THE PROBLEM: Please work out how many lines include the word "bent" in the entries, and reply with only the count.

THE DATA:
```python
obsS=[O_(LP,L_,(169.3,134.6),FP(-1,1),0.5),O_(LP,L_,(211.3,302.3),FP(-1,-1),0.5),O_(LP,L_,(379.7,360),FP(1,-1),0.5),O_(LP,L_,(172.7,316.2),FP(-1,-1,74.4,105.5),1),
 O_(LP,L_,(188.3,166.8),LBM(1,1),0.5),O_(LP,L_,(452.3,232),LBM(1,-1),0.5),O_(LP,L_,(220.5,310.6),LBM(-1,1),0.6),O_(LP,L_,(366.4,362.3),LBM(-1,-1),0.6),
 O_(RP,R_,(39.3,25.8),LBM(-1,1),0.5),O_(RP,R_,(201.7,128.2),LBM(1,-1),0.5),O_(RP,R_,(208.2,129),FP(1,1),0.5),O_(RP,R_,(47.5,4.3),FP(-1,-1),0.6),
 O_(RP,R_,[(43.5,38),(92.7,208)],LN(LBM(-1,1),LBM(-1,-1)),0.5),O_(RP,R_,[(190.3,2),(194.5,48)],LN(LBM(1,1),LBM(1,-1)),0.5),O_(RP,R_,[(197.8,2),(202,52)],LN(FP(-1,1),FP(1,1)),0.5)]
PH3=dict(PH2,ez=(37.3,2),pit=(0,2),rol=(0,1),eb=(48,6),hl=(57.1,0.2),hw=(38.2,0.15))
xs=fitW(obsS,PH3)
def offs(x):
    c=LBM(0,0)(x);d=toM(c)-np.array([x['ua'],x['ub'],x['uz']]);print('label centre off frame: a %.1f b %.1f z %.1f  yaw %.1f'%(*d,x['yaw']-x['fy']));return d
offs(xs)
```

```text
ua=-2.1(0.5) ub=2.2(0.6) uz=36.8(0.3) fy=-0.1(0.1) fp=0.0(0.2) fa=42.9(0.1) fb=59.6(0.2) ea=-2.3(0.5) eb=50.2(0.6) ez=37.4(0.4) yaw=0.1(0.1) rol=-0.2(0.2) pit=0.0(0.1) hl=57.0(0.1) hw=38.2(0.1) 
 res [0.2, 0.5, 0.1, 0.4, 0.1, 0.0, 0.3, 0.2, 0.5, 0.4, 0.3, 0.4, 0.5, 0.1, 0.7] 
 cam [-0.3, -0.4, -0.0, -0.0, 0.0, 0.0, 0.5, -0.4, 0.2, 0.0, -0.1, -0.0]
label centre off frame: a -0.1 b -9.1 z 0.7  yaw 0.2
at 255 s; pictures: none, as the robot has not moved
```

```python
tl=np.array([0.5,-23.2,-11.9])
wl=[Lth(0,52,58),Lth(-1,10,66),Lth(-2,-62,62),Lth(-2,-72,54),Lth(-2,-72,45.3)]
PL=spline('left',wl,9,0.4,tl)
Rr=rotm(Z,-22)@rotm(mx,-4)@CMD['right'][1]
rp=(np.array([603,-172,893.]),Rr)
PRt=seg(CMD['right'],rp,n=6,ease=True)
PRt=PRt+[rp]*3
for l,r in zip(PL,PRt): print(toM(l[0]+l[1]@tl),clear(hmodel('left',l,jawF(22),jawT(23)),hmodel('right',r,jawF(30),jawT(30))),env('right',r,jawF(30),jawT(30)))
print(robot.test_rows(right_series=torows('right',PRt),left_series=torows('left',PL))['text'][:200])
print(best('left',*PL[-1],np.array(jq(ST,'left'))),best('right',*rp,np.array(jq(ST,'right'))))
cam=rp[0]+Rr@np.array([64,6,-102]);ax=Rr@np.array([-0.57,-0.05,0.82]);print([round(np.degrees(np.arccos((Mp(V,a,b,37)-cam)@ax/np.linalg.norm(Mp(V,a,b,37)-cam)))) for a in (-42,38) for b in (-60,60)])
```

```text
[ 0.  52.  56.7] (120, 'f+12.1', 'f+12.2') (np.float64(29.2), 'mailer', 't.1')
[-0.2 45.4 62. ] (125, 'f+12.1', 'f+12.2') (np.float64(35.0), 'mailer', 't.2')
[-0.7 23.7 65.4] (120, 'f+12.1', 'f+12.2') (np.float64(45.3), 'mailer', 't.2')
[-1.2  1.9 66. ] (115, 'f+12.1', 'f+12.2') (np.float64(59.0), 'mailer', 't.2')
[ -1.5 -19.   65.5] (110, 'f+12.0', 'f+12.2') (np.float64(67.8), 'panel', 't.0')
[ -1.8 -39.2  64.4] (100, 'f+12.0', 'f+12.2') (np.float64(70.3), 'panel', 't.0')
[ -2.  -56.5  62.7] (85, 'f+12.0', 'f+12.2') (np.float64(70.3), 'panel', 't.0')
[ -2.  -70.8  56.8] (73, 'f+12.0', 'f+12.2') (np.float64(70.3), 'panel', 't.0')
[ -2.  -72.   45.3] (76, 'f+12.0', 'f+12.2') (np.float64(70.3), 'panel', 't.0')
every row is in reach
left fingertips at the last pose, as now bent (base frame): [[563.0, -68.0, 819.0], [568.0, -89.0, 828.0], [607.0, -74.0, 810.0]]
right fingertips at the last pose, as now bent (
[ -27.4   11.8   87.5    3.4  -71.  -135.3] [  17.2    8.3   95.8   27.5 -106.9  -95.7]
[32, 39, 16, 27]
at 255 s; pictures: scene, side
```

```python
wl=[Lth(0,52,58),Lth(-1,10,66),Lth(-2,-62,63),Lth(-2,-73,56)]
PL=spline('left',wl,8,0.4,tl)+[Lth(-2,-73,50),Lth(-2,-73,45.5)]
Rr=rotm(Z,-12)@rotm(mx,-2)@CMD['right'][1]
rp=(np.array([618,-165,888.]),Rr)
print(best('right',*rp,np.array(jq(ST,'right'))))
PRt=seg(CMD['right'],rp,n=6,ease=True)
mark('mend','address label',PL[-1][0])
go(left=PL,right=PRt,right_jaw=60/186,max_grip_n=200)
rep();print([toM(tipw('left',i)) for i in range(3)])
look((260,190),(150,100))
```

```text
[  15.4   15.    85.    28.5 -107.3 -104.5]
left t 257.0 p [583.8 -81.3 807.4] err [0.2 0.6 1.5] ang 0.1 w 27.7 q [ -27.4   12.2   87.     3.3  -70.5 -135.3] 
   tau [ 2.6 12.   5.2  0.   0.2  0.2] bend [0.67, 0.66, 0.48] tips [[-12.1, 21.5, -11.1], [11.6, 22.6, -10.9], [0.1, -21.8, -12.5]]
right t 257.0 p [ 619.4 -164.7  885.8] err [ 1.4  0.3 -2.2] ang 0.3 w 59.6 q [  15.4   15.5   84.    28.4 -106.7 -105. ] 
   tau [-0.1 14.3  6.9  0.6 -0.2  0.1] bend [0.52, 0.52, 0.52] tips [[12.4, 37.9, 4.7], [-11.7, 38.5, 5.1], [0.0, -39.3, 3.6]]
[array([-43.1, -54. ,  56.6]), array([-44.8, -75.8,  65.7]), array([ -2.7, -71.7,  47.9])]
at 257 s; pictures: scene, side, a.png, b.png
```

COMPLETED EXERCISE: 2